荀彧听了,也怔住了,因说道:“我有什么不放心的?我不明白这话。你倒说说怎么放心不放心?”曹操叹了一口气,问道:“你果不明白这话?难道我素日在你身上的心都用错了?你这样一个劳心劳力的命,如今又遇到我这么不省心省力的,也难怪你在这里为我垂泪了。”荀彧只低头,仍道:“我果真不明白。”曹操见他如此,乃叹道:“文若何苦哄我。果然不明白这话,不但我素日之意白用了,且连你素日待我之意也都辜负了。你皆因引我为知己,总是不放心的原故,才在这里暗自垂泪。但凡宽慰些,也不至忧心劳碌以致自伤如此啊。”荀彧听了这话,如轰雷掣电,又看曹操情切,一时如同至通灵幻境。便低着眼将方才自己的话并曹操的话细细品嚼一番,竟发觉往日自己是个呆子了,愈发的将那‘失者自失,伤者自伤’的道理也不明白了。如今自己只浑替人悬心,殊不知自己的意思并那万般的意思,早已被曹操看在眼里放在心里,自己浑然不觉罢了。如此这般,着实可笑,又不觉哑然。曹操见他又不作声,亦不敢言语。两人这么在雪里对着,又实在不敢拿眼仔细去瞧,只是怔怔的站着。立了一会儿,荀彧方才叹口气道:“忧也不是,不忧也不是,教我拿你怎么办才好呢。”一面说着,一面伸手拂去曹操头发上落了的雪。曹操忙上前拉住,说道:“你听我一句话。”荀彧慌忙将手推开,说道:“有什么可说的。你的话我早知道了。”口里说着,却头也不回竟去了。

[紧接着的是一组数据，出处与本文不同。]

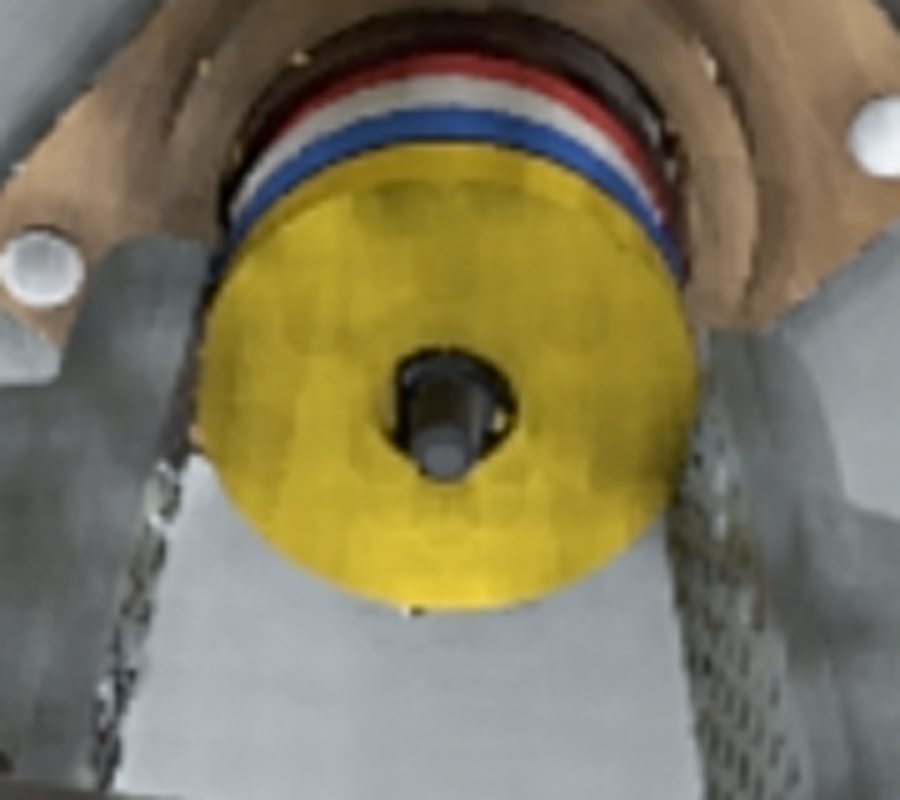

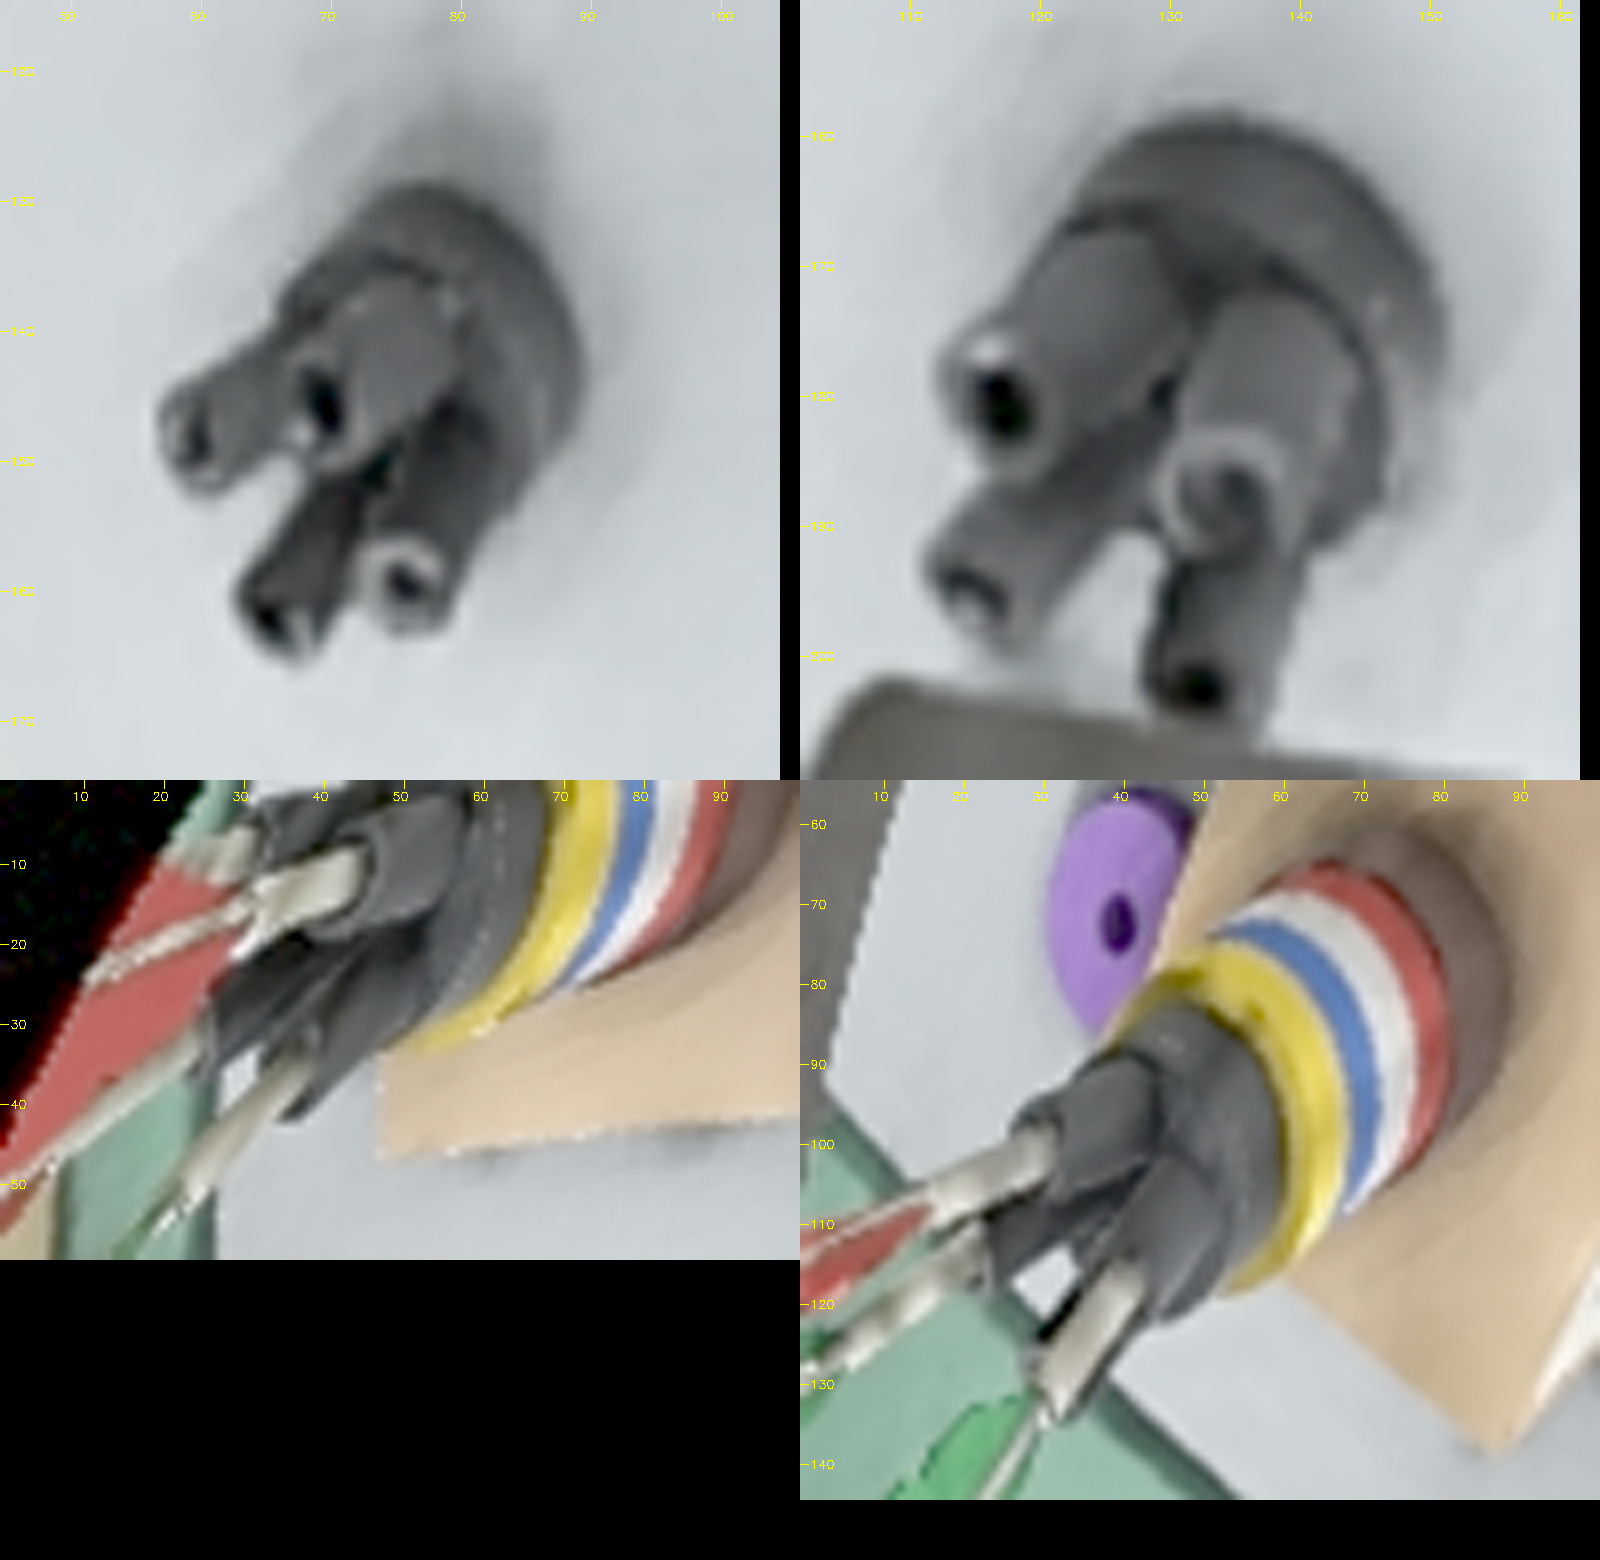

曹操站着,只管发起呆来。适逢曹仁过来探视,行至半路,只见曹操呆立在雪里,竟被雪半埋了,因笑道:“司空倒是好兴致,这么着就看起雪来了,好歹叫人遮着才是啊。”曹操见是曹仁,方才回了神。又觉血脉充盈,已不似前日兵败。因说道:“正要找你。”曹仁道:“司空找我何事?”曹操道:“如今兵败,孙刘必追击。我携诸将暂回许都,收拾军马,他日再图报仇之策。你留在此处,我有一计,密留与你,非急休开,急则开之,定使你保全南郡。”曹仁问:“这却不难,只是合淝襄阳二处,却又怎处?”曹操道:“荆州托你,襄阳便给了元让,只合淝一处最为紧要,我想着,必得派张辽乐进李典三人方可保守此地。”曹操分拨已定,却不见曹仁回话。因问道:“为何今日子孝也如此少言呀?”曹仁便笑道:“前几日司空托病不出,想是心绪不佳,无心战事。不曾想今日见司空,却是神采奕奕,一扫前日精神,倒像是攻城得地了一般。”曹操因抚掌而笑道:“实是文若之功。我得文若,便得天下,一城一郡,何足挂齿耳。”